While also, paradoxically, becoming more and more willing to live by the rules, or the “agreements”, my Teacher taught me to honor. A great many of the agreements I am bound by, are simply because I was born here, in this particular culture. To this day I am never late with credit card payments because when they gave me a card, I have “agreed” to pay them on a timely basis. I haven’t been stopped for speeding in over a decade, because as a citizen of this state, I am bound by an “agreement” to the road rules that were set in place by my states lawmakers. I do these things, and many many more, not because they are “right”, but rather because I have an agreement to uphold. And yet, there are occasions were agreements must be broken…

I am privileged to have a coach, in my life, who is a very bright guy. I have learned a great deal from him.
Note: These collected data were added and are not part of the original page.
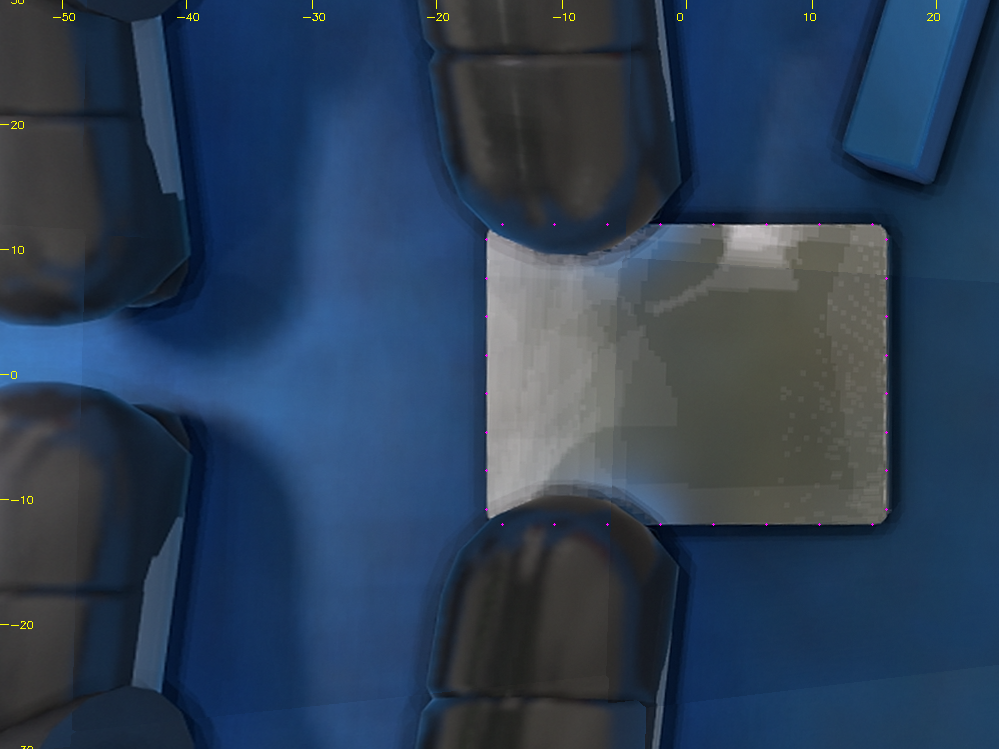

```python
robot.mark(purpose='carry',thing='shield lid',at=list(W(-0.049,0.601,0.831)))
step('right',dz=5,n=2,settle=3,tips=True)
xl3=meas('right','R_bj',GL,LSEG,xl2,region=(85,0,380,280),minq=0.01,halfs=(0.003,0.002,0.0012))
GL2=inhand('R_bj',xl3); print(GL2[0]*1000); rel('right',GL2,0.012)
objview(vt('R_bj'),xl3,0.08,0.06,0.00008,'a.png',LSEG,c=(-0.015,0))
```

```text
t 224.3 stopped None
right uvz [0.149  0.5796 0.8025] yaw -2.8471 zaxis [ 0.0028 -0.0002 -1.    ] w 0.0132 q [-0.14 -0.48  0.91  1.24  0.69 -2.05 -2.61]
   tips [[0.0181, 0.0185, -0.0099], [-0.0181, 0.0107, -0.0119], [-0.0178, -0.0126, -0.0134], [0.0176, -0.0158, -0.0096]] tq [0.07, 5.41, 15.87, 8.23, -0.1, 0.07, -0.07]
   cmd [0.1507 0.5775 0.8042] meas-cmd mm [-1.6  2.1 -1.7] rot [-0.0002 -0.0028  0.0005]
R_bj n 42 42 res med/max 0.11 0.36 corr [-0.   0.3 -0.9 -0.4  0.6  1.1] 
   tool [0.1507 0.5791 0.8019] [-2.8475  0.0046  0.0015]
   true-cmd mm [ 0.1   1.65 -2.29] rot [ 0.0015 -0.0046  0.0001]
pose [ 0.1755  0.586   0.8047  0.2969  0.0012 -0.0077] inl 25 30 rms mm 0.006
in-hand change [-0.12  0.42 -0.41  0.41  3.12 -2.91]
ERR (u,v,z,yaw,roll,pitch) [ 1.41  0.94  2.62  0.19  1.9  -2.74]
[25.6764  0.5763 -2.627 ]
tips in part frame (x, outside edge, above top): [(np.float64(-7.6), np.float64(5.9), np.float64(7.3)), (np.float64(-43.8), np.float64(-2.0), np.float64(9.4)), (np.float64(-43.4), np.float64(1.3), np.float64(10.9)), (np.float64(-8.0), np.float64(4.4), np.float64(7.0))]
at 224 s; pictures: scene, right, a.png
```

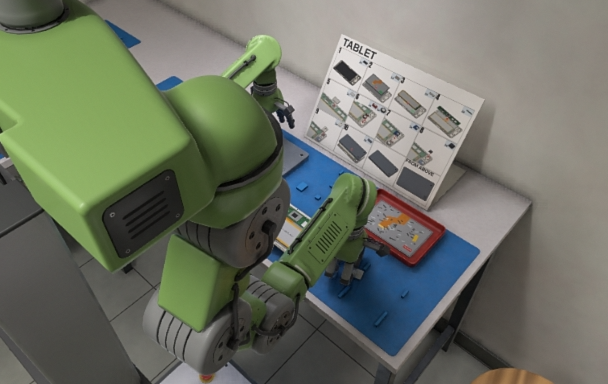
He defined the need to occasionally break our agreements as “situational ethics” and illuminated it with this simple analogy…if the SS is at the door and demands to know if you are hiding Jews in the basement, then lying becomes the bravest and “rightest” thing you can do. (Even though it breaks your agreement with your countries authorities, and lets be clear… there can be a terrible price to pay for breaking agreements… telling that particular lie would take enormous courage, as you would be putting your life in the balance).

Tom, my coach, tells me that situational ethics has a dark side and a light side. I stole a dog because I was compelled to put the morality of theft aside, for the purpose of saving the animal, which would be a light side example of situational ethics, in my opinion. The dark side of situational ethics allows for doing the “wrong” and often expedient thing, for the bottom line or for some other profitable outcome, or “right” result.
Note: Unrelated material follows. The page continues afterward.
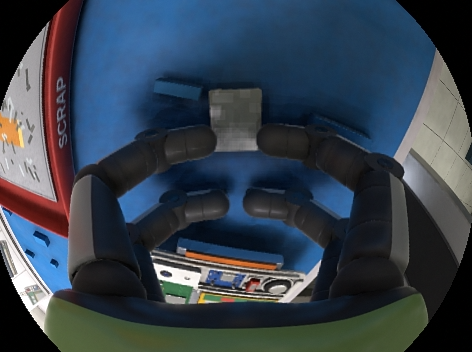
George also addressed this issue of “situational ethics” and of course with him it was not a conceptual lesson, but rather a lived event. It stands as one of the most profound of my life.
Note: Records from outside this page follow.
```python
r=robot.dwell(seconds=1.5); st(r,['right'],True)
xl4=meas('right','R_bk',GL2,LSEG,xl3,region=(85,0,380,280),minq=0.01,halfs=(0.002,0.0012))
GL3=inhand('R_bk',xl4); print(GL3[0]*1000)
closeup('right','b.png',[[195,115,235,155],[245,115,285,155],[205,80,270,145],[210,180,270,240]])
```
In this training, we were again partnered; again our fates were tied together. This time my partner was an older man who was going through a very rough patch in his life. We were given a good amount of time to come to know and care about our partners, and then we were put into an exercise and told to express to one another how much we wanted to be in the training. I was so glad to have my particular partner, as he was as committed and emotionally invested as I was.

Then we began an exercise that was dreadfully painful.

We, as a group, were told that fifteen of us had to be chosen to be designated as “lost”. I will not disclose how that was undertaken, but it was deeply sad. My partner was one of the ones lost; someone I had begun to invest in, someone I knew wanted to be in that room as much as I did, someone whose life was already in terrible turmoil.

Then the fifteen were removed from the room, truly lost to us.

As the door closed on the last of them, George said, “You may save them…if you choose to… they are in the building.” And then he sat. Giving us no more guidance. No matter how we tried to get him to…he would merely repeat, “they can be saved…”

At first the discussion on how to accomplish such a feat, was civil and reasoned. After all, we were “loving” individuals committed to one another’s growth. But we were also caught in an unwinnable trap, we had all signed the agreement that required we not leave the room for any reason, during the training. We had all been through two other, earlier levels of training where we had learned the vital, earth shattering, importance of integrity in the life of the very cosmos. Give your word, keep your word…or renegotiate…no exceptions.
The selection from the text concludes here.